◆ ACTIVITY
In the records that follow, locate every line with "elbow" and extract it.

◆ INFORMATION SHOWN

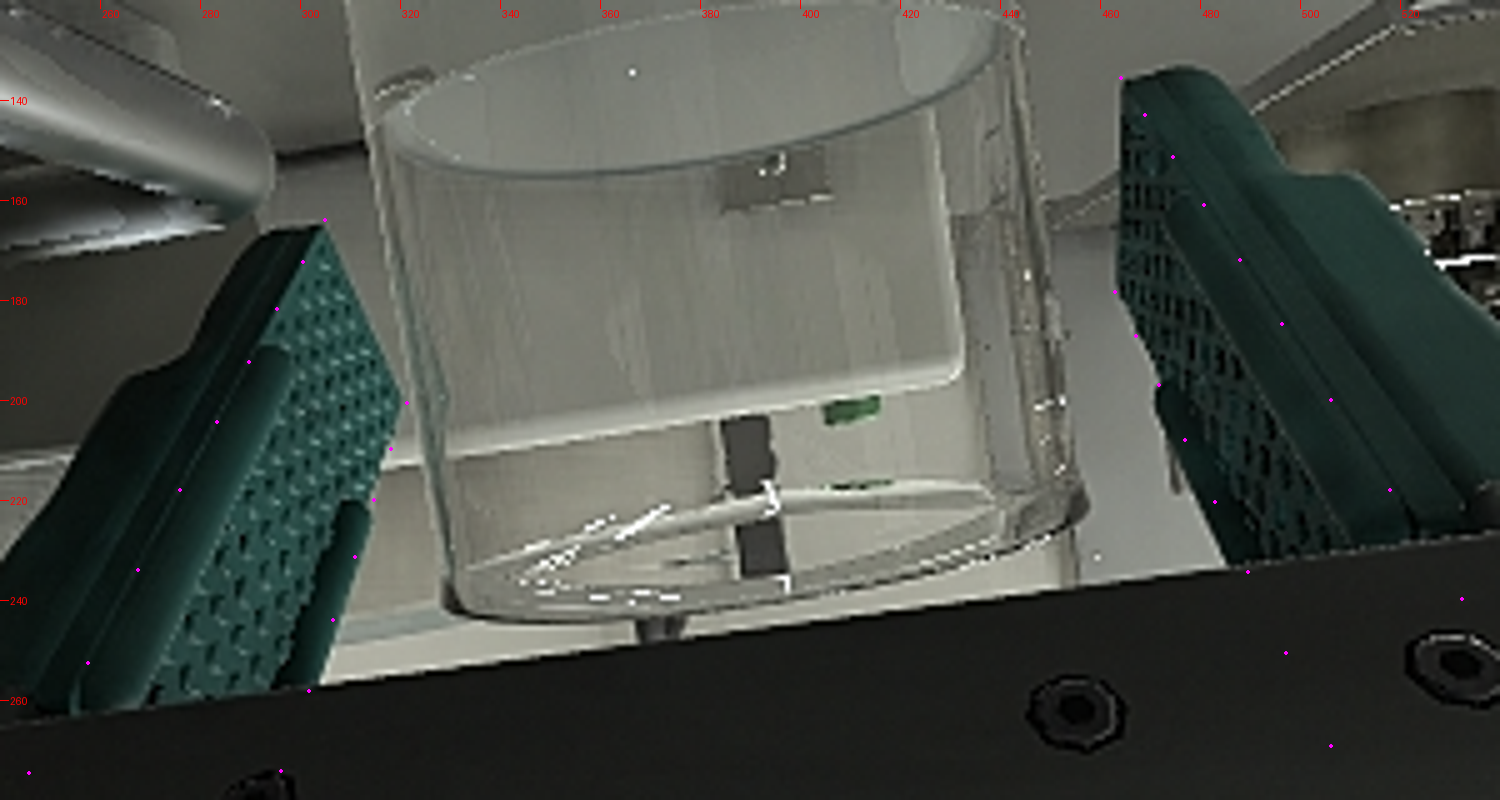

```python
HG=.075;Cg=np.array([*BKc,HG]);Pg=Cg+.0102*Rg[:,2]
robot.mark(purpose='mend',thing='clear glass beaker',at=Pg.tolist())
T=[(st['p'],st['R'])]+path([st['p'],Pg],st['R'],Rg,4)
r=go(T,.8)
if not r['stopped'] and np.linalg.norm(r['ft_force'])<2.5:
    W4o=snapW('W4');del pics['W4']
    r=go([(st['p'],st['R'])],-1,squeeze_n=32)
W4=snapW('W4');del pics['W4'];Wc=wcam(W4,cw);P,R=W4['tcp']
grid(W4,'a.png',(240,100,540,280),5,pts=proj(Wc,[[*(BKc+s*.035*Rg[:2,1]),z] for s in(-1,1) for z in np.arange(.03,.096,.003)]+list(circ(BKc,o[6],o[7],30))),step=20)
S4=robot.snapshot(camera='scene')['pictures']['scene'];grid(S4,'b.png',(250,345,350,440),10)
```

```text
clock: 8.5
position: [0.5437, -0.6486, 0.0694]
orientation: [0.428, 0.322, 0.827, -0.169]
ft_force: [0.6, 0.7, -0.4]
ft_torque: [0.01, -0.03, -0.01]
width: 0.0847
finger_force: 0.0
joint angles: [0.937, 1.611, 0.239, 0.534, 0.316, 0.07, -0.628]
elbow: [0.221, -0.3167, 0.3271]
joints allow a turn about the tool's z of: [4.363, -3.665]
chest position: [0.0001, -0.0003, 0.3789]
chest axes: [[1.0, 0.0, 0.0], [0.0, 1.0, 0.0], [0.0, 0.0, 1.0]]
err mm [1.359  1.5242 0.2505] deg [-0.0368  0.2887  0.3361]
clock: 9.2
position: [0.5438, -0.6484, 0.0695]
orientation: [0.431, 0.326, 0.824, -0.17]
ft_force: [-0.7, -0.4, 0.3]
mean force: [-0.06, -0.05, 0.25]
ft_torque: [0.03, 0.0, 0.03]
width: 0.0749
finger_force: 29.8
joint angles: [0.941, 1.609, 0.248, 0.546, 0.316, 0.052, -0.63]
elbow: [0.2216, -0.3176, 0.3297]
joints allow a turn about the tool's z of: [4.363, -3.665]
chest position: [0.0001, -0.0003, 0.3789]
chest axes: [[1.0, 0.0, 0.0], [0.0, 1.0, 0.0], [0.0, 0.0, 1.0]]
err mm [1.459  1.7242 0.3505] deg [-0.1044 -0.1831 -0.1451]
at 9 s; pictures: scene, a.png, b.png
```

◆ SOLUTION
elbow: [0.221, -0.3167, 0.3271]
elbow: [0.2216, -0.3176, 0.3297]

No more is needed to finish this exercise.